Spielplätze werden für Jungen konzipiert, Verkehrswege sind auf Autofahrer zugeschnitten, Menschen mit fremdländischen Namen finden keine Wohnung. In Städten geht es oft ungerecht zu - Stadtplaner wollen das ändern.


Wenn Eva Kail morgens von ihrer Wohnung in Wiens viertem Bezirk zur Arbeit ins Rathaus fährt, kommt sie an einem besonderen Spielplatz vorbei. Das Areal im Alois-Drasche-Park wurde 2003 auf ihre Initiative hin umgestaltet - und zwar so, dass vor allem Mädchen sich dort wohlfühlen. Sozialwissenschaftlerinnen hatten Ende der 1990er-Jahre festgestellt, dass sich ab einem Alter von etwa zehn Jahren fast nur noch Jungen auf Spielflächen und in Parks tummelten. Denn diese seien vor allem für männliche Jugendliche ausgestattet; etwa mit Fußballkäfigen oder Basketballkörben.
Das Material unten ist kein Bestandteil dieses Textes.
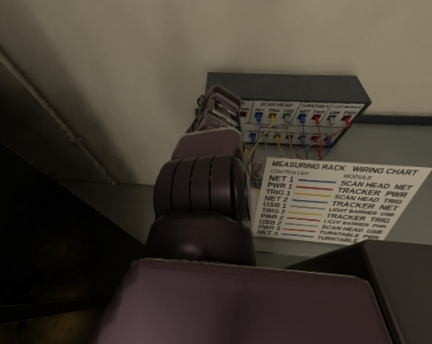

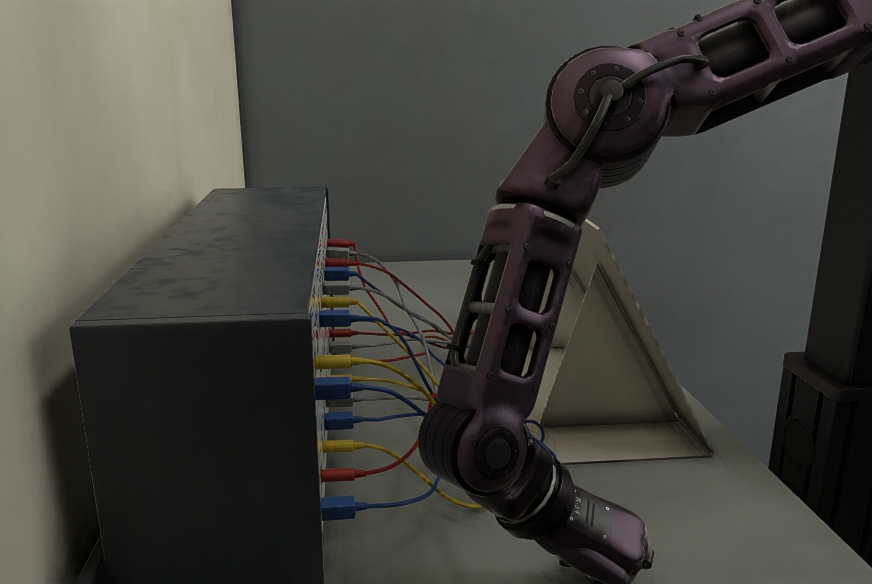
Vor der Umgestaltung des Parks ließ Kail deshalb etwa 60 9- bis 14-Jährige nach ihren Wünschen befragen - und sicherstellen, dass die Mädchen dabei zu Wort kommen. Das Ergebnis ist ein Spielplatz, der auch ruhigere Rückzugsorte bietet: Hängematten, ein Baumhaus und ein Labyrinth aus Büschen.


Diese Gleichberechtigung ist bei Eva Kail Programm. Seit mehr als drei Jahrzehnten setzt sich die Stadtplanerin dafür ein, dass Wien sicherer und lebenswerter wird; gerade für Frauen. Denn Städte, so sieht sie es, wurden von Männern geplant und bedienen daher vor allem deren Bedürfnisse. Das will Kail ändern. Als Obersenatsrätin und Expertin für Gender Planning der Baudirektion Wien hat sie die feministische Stadtplanung populär gemacht - und kann damit als Vorreiterin einer Vision gelten, die aktueller ist denn je: Es geht um eine „Stadt für alle".
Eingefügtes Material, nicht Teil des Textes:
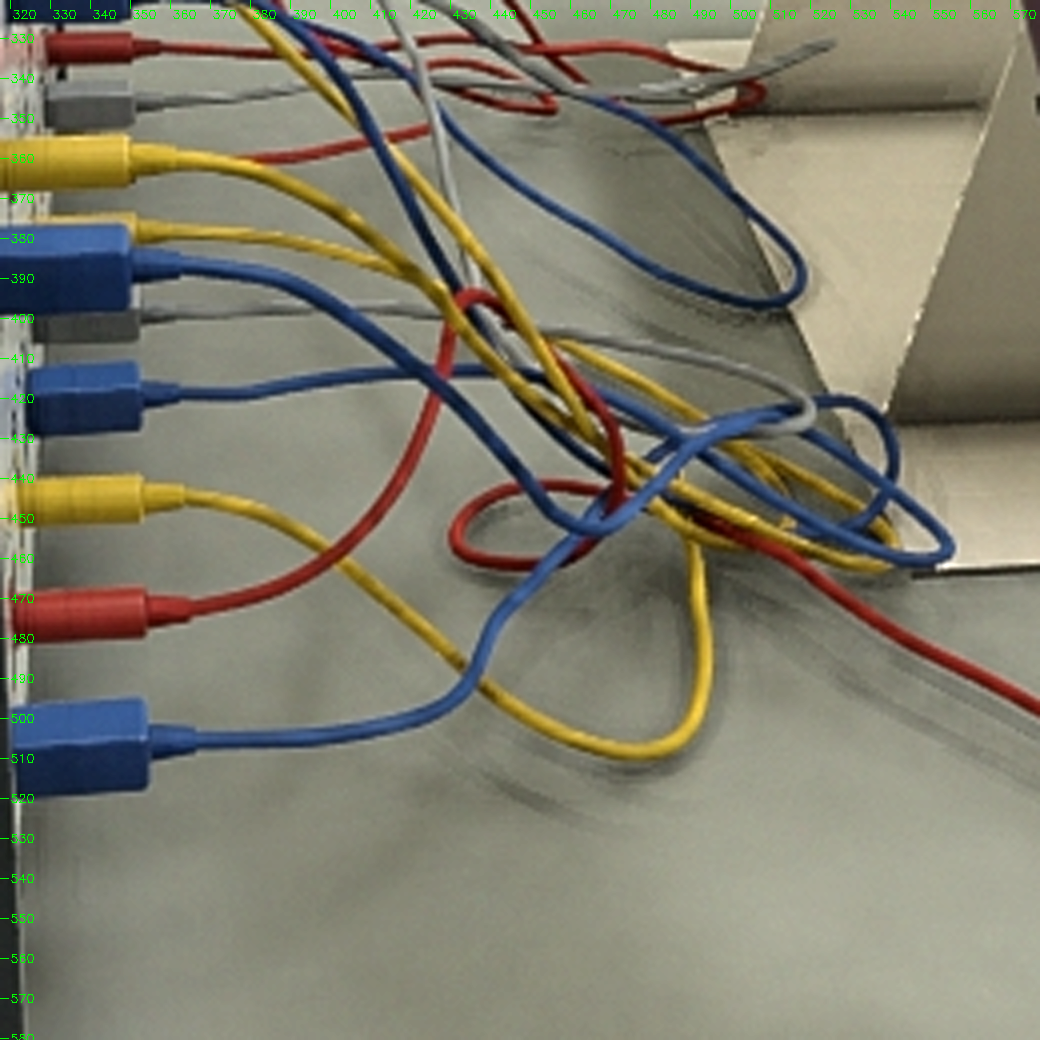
Prognosen zufolge sollen im Jahr 2050 knapp zwei Drittel der Weltbevölkerung in urbanen Gebieten wohnen. Umso wichtiger ist es, die rasant wachsenden Metropolen nachhaltig zu gestalten - gerade mit Blick auf das soziale Miteinander. Das finden nicht nur einzelne Experten wie Kail, sondern auch die Vereinten Nationen: In ihrer Agenda 2030, einem Aktionsprogramm für bessere Städte, fordern sie „Gleichberechtigung der Geschlechter", „reduzierte Ungleichheiten" und „Frieden und Gerechtigkeit". Doch warum werden bestimmte Bewohner in Städten überhaupt benachteiligt - und wie ließe sich das ändern?


Benachteiligte Frauen

Dass Städte ungerecht sein können, fand Eva Kail bereits 1991 heraus. Damals befragte die studierte Raumplanerin Wienerinnen aus verschiedenen Generationen und Milieus zu ihrem Alltag in der Stadt. Sie stellte fest, dass die Frauen oft zu Fuß gingen, sich dabei aber über zu schmale Gehwege und zu kurze Ampelphasen ärgerten. Das damalige Ideal der autogerechten Stadt kam den - autofahrenden - Männern zugute. Eine Analyse der Wiener Verkehrsdaten, die damals erstmals geschlechtergetrennt erfolgte, bestätigte: Männer setzten sich öfter hinters Steuer, Frauen waren häufiger zu Fuß oder mit Bus und Bahn unterwegs. Das gilt bis heute: Eine Mobilitätsstudie des Bundesverkehrsministerium s von 2019 belegt, dass auch in Deutschland überwiegend Männer mit dem Auto fahren und insgesamt mobiler sind.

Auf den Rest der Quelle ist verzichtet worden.